И всё же у Одессы не полностью получается сохранять нейтралитет, на её аполитичном облике «появились трещины». Например, недавно депутат Нестор Шуфрич был избит «ультранационалистами» из «Правого сектора», которые заодно в устной форме оскорбляли Путина. Этот инцидент явно показал, что идею о «возможности сохранения каким-либо украинским городом нейтралитета… больше нельзя считать жизнеспособной».
Одесса, как отметил Зейтчик, «в течение длительного времени отличалась от остальной Украины», её даже называли «русской Калифорнией», куда охотно приезжали люди из многих регионов, привлекаемые динамично развивающейся экономикой и относительной свободой нравов. Здесь селились татары, албанцы, русские и евреи, причём последние до Второй мировой составляли едва ли не половину населения Одессы.
«Термин „одессит“, обозначающий многоопытного, ироничного человека, отличающегося от жителей прочих украинских городов Украины, не утратил своей актуальности и в ХХІ веке» — продолжает автор статьи.
Одесситы говорят по-русски, но отличаются особым говором, рассказывают о том, что их город географически ближе к Стамбулу, чем к Луганску и часто шутят: «И шо, мы виноваты, шо вокруг Одессы Украину построили?».
Увы, пишет Зейтчик, вместе с эскалацией ситуации в Украине «концепция уникальности Одессы начала распадаться на куски». Здесь, естественно, имеется в виду трагедия 2 мая, когда в Доме профсоюзов погибли 48 человек. Событие, безусловно, до сих пор обсуждается, «но о нём говорят шёпотом», а если тему поднимет кто-то посторонний, то одессит, скорее всего, прекратит беседу.
Один из одесситов-собеседников Зейтчика сказал ему, что после того, как узнал от родителей о случившемся, подумал: «Они, должно быть, ошиблись городом».
После трагедии Одесса начала поляризоваться: рядом с местом трагедии возник самодельный памятник, возле которого проходят пророссийские выступления и «высмеиваются лидеры националистов, их называют фашистами». В полутора километрах от Дома профсоюзов расположен памятник украинским жертвам, где, как утверждает Зейтчик, «надписи демонстрируют презрительное отношение к России и её президенту Владимиру Путину».
С тех пор в Одессе «стало невозможно не думать о политике». Если ранее большинство одесситов считало, что по-украински говорят за пределами Одессы и в основном в деревнях, то теперь молодёжь активно посещает курсы государственного языка и иногда «даёт обещания целый день говорить только по-украински».
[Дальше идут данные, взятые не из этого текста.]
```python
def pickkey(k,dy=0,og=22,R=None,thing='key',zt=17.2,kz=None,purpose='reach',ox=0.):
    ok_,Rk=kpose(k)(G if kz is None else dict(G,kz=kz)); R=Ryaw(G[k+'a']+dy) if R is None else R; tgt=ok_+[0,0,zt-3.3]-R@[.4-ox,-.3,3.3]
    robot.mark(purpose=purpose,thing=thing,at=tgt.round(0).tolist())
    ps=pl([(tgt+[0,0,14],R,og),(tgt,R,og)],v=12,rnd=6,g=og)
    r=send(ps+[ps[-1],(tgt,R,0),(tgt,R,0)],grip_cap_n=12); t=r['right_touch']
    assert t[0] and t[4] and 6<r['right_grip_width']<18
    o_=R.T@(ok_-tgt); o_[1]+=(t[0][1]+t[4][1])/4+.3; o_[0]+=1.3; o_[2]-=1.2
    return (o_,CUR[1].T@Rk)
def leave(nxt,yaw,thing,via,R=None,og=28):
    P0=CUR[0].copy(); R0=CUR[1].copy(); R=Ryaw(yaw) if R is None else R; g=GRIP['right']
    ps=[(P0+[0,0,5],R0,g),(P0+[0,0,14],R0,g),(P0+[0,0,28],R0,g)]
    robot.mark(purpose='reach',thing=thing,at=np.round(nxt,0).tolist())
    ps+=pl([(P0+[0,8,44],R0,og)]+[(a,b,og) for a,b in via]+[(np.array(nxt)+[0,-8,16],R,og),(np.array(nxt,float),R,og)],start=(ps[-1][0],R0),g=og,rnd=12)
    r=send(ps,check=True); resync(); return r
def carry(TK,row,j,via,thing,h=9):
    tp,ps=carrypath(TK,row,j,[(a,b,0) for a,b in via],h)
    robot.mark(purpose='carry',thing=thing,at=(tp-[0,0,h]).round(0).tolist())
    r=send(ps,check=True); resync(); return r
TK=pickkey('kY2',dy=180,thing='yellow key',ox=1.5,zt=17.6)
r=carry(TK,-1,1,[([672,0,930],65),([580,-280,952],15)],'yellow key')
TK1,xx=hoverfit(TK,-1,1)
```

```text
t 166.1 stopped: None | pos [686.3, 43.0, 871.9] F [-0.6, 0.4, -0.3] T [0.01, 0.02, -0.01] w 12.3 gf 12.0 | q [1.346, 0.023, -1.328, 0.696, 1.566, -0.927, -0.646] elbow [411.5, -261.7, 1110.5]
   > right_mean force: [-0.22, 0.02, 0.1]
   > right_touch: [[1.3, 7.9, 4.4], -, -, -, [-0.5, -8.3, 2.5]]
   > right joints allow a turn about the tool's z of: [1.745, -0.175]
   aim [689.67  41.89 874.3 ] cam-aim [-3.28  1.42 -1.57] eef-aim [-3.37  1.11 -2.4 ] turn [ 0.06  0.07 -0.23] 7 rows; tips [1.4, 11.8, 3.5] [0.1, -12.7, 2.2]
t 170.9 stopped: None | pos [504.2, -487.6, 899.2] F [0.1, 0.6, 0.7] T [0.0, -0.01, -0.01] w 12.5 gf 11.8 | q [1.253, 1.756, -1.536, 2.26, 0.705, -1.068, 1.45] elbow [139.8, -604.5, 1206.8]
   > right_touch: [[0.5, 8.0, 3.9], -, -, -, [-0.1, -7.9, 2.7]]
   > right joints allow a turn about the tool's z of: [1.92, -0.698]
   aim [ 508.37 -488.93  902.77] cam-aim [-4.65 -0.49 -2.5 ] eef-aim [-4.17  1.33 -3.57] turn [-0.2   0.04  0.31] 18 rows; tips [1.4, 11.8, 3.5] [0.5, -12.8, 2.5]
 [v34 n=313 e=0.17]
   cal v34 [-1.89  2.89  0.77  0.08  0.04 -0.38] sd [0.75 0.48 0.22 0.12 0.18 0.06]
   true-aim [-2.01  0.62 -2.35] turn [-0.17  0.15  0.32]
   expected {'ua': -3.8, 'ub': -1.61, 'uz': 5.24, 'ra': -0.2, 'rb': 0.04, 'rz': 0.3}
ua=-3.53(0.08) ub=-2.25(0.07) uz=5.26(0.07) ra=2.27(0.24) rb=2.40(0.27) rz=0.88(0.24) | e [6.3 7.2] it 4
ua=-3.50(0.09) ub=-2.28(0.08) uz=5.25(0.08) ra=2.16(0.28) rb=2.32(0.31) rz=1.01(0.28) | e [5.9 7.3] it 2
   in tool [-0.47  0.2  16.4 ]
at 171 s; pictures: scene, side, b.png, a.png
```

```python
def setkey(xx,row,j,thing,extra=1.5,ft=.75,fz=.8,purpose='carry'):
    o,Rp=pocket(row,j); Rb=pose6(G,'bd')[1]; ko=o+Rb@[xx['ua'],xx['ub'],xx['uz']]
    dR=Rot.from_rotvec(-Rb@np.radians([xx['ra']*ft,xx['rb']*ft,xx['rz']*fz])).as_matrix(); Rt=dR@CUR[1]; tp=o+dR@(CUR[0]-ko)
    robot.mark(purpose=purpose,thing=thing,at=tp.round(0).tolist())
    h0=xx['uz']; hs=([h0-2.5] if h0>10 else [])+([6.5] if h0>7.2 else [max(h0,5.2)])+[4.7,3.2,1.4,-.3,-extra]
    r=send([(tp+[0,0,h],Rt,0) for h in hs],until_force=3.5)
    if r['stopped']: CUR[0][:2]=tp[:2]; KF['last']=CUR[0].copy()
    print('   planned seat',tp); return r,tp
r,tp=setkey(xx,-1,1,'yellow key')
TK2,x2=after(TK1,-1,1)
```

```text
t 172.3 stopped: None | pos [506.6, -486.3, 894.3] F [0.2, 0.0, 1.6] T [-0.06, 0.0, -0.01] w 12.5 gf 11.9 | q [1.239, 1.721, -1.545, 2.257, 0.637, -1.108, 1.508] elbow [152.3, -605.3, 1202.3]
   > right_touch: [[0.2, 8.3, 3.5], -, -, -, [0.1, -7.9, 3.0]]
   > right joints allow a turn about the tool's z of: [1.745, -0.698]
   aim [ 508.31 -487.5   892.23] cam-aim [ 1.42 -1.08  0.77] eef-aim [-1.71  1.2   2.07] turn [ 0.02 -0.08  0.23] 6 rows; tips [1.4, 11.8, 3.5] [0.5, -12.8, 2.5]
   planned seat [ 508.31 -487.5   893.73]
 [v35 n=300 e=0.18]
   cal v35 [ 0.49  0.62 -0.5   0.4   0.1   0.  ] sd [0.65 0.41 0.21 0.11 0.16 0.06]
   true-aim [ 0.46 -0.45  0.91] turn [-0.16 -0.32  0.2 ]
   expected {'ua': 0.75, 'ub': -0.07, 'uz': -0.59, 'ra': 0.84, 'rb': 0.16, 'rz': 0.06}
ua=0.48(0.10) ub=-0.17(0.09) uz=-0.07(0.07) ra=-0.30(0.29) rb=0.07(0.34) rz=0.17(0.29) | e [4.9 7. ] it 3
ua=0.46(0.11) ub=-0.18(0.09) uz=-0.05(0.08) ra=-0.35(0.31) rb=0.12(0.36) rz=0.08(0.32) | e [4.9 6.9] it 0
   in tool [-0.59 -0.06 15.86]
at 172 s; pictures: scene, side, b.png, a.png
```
Конечно, язык — далеко не единственная наметившаяся проблема. Экономика города, как пишет Зейтчик, основательно пострадала. Ранее Одессу посещало большое количество туристов, а «летом этого года их число уменьшилось вдвое». Сократились объемы добычи и переработки рыбы, так как в рестораны и магазины люди теперь ходят реже, чем раньше. Не в лучшем положении оказались и городские рынки.
Вместе с тем, часть жителей признаёт, что на фоне многих других городов в Одессе гораздо спокойнее, да и вообще, «сейчас намного лучше, чем было в советское время».
Завершается статья таким абзацем:
«Возле прилавка с фалафелями стоял оптимистично настроенный мужчина по имени Махмуд. „Я приехал из Сирии полгода назад, — сказал он, — и здесь всё выглядит довольно спокойно“».